The fifth and final hard lesson is the most obvious of all: Racism is alive and well in America and so is denial. I was really struck by the difference in the reactions of whites and African Americans to the Fuhrman tapes. Whites were shocked and surprised. African Americans simply shrugged their shoulders and said, “What’s new?” Now I’m hearing a lot of whites say, “Thank goodness we don’t live in Los Angeles.”
It’s time for a lot more candor and a lot less denial in assessing the role that race plays in our criminal justice system. We think we’ve made a lot of progress in race relations in America, but the criminal justice system demonstrates some alarming trends. At the present time, one out of three African American males under the age of 25 is either in jail or on probation or parole. That exceeds the number of young African American males in college.

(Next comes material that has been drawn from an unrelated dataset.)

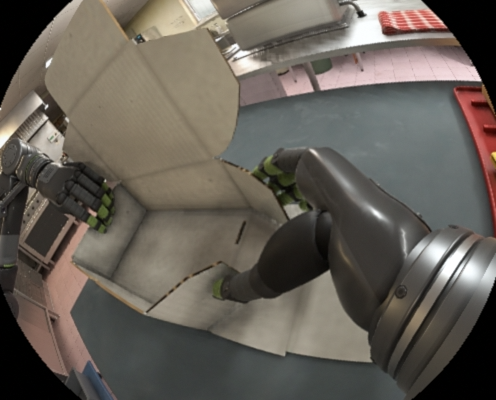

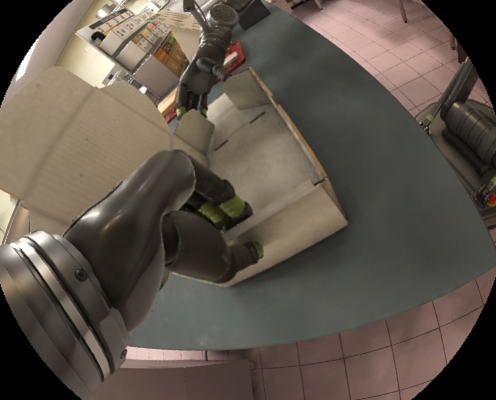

Study after study verifies that color makes a difference at virtually every stage of criminal proceedings. Whites do better at getting charges dropped or reduced. They draw more lenient sentences for the same crimes and go to prison less often. When you’re on the short end of these disparities, it’s hard not to come to the conclusion that our system of justice is far from color blind.

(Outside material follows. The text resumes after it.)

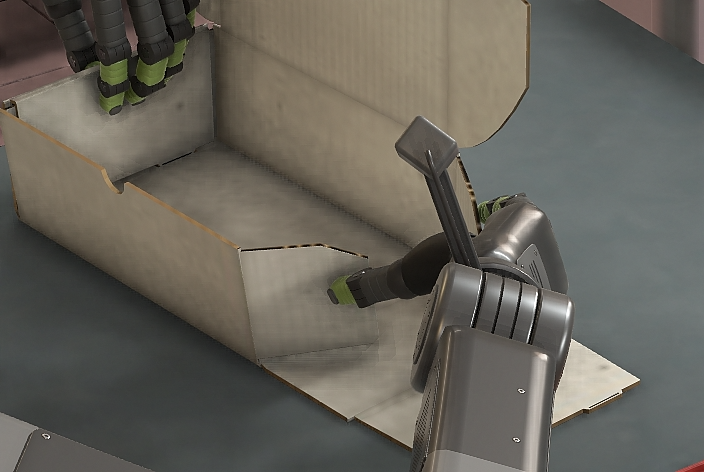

Did O.J. Simpson take unfair advantage of the life experience of his jurors to persuade them he was the victim of a police conspiracy? That’s a fair question. Obviously it should not be a defense to the crime of murder that the investigating detective used the “N-word” in the past 10 years.
But that characterization of the defense misses the point: In denying and covering up his racism, Detective Fuhrman was exposed as a liar who could not be trusted. Trust is what it’s all about, and the first step in building trust is to be honest with each other. For me, the biggest disappointment in the public reaction to the verdict is the extent to which it revealed the deep distrust that divides black and white in America.
Again and again throughout the trial of People vs. O.J. Simpson, the proceedings were characterized as a search for the truth. Perhaps that created the false expectation that at the conclusion of the trial, the truth would be revealed.
No trial has ever exposed the truth. A trial is simply a struggle for an acceptable level of human certainty. In criminal cases, we define that level as beyond a reasonable doubt. In civil cases, we demand only that facts be more likely than not. Ultimate truth is just as elusive in the courtroom as it is in the classroom or the chapel or the theater.
But we keep on searching for answers, and as long as we keep searching, we learn lessons about ourselves and each other. In the final analysis, those are the hardest lessons from the O.J. trial: That we wear tinted lenses. That our appetite for gossip and scandal distorts our mass media. That our appetite for money is what drives our economy, and what drives our economy drives our system of justice. That our sloppiness and carelessness cause injury to others. And that our ignorance and suspicion of each other cause pain. Perhaps these are the ultimate truths that elude us.